"Dans ce troisième épisode de 1001 PIXELS, nous vous proposons de découvrir avec nous le monde des collectionneurs de crypto art. Pour nous accompagner dans cette compréhension du marché NFT, ses enjeux et son avenir, nous avons rencontré deux collectionneurs, Benoît Couty et Brian Beccafico, qui nous apportent leur point de vue."
Le marché de l’art ne saurait exister sans ses collectionneurs, et il en va de même pour le marché des NFT. Estimé à 44 milliards de dollars en 2021, le marché des NFT comptait alors 360 000 collectionneurs.
Mais revenons-en au début : qu’est-ce qu’un NFT ?
Un NFT (non-fungible token, ou jeton non fongible en français), est un actif numérique unique auquel est attaché un certificat de propriété protégé sur la blockchain. Cette technologie a permis une véritable révolution du marché de l’art, notamment parce qu’elle rend possible la vente d‘œuvres d’art numérique, rétablissant cette unicité qui caractérise l‘œuvre d’art. Pour les artistes, les NFT sont donc un moyen de promouvoir leur travail auprès des collectionneurs et de générer des revenus grâce à leurs créations.
Le marché des NFT est donc bien présent. Pourtant, pour beaucoup, le concept de NFT reste un peu obscur ou abstrait. Pour décrypter ce mouvement, nous avons donc rencontré deux collectionneurs.
Benoît Couty, créateur de la société de conseil en crypto art Ox4rt et co-founder de la NFT factory, a également créé le MoCA, premier musée français dédié au crypto art. Avocat depuis vingt ans, c’est au détour d’une mission que Benoît découvre les possibilités liées au metaverse. Frappé par la pertinence du monde artistique lié aux NFT, il développe une véritable fascination pour la culture crypto, qui lui inspire l’idée de créer un musée pour mettre en avant ces artistes. C’est donc cette découverte qui marque ses débuts de collectionneur.
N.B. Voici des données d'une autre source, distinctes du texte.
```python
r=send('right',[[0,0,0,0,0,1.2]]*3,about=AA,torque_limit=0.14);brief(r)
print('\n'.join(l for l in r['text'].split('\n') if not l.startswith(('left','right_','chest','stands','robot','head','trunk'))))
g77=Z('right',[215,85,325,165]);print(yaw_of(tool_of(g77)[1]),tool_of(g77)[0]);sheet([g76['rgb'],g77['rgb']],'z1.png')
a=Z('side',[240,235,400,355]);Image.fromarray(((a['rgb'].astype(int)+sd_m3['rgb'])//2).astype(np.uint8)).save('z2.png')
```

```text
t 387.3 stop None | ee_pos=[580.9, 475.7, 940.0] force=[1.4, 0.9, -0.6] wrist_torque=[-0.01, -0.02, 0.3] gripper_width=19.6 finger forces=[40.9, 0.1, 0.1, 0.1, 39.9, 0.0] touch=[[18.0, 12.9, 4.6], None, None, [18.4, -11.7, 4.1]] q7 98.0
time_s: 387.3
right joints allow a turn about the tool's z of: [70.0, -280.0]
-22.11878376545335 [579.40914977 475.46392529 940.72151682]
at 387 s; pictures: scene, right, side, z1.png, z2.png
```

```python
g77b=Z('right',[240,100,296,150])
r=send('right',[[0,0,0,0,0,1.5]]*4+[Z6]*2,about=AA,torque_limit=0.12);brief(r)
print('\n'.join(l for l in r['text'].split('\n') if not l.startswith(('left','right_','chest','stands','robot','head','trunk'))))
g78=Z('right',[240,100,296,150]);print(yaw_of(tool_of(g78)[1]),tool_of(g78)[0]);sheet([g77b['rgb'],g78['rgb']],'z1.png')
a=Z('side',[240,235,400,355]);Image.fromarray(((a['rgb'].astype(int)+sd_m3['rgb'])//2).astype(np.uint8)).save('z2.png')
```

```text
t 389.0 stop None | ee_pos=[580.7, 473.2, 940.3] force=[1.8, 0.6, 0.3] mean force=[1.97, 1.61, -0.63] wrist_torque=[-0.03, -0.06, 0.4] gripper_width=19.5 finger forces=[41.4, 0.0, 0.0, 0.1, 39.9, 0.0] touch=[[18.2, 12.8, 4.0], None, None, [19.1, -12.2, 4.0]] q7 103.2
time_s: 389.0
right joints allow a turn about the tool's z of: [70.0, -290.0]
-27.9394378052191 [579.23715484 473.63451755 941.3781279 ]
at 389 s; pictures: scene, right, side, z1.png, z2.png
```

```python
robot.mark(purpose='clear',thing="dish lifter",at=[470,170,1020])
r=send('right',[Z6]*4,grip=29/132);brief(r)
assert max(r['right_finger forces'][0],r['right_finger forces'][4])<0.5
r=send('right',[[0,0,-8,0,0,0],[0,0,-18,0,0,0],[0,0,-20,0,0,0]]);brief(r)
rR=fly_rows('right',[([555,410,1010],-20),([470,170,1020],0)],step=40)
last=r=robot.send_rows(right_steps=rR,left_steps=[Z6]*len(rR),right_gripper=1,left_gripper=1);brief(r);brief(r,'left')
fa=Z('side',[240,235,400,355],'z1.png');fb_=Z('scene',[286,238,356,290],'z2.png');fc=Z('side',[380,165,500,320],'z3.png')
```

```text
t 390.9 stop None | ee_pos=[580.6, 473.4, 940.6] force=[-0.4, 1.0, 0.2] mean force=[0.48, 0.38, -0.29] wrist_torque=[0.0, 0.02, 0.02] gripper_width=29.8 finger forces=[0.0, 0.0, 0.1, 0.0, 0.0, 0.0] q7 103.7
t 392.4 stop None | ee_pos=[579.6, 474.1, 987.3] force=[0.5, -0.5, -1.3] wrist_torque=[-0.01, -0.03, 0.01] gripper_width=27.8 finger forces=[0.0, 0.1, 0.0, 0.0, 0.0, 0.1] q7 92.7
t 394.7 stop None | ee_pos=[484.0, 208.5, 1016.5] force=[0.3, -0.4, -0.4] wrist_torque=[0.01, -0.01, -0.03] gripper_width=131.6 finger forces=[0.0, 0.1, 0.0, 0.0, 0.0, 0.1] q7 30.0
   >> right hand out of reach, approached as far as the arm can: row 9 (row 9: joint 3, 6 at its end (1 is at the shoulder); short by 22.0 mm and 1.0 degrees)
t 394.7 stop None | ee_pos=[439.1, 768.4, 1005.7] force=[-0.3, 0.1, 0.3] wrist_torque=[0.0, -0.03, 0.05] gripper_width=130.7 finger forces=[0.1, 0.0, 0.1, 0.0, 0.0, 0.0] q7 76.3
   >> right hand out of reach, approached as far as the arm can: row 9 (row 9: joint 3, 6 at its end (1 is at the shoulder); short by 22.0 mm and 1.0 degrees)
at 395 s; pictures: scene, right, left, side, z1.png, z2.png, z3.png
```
Brian Beccafico, quant à lui, est membre du comité de curation New Frenchtouch, et NFT specialist chez Sotheby’s. Il découvre le terme NFT par hasard, dans une story de Beeple, artiste phare de l’art NFT. À cette époque, ses NFT se vendent pour peu cher, et Brian saute sur l’occasion.
Beeple
Œuvre de Beepleacheté par Brian
La grande tendance consisterait à distinguer deux types de profils :
Pourtant, la distinction n’est parfois pas si évidente, et nombre de collectionneurs cumulent en fait les étiquettes. Beaucoup de collectionneurs fonctionnent aussi au coup de cœur, mus par une sorte d’”accumulation compulsive”, qu’il s’agisse de collectionneurs plutôt d’art traditionnel, ou même de simples particuliers qui ne seraient pas nécessairement issus de ce milieu.
En fait, collectionner des NFT, c’est aussi un moyen de sensibiliser à une autre forme d’art, qui revêt tout de même un côté “madeleine de Proust”. En effet, nombreuses sont les œuvres qui reprennent des symboles bien connus de tous, dans une sorte de nostalgie inspirée par les symboles des débuts d’internet : glitch art, esthétique des premiers jeux vidéos et premiers displays numériques… Cette recherche d’une esthétique particulière est ce qui caractérise cette “culture crypto”, esthétique développée par les natifs du numérique et régie par ses propres codes.
C’est cette revendication, ce côté communautaire porté par les crypto-artistes, qui fascine Benoît. Lui se positionne clairement dans une catégorie de collectionneurs passionnés, animés par l’idée de développer une collection porteuse d’un vrai message. Ainsi, sur ses 800 NFT, 95% sont des œuvres d’art, et seules 3 ou 4 ont été revendues. Une collection, c’est en fait un véritable témoignage d’une génération d’artistes en quête de sens au milieu d’une technologie toujours présente.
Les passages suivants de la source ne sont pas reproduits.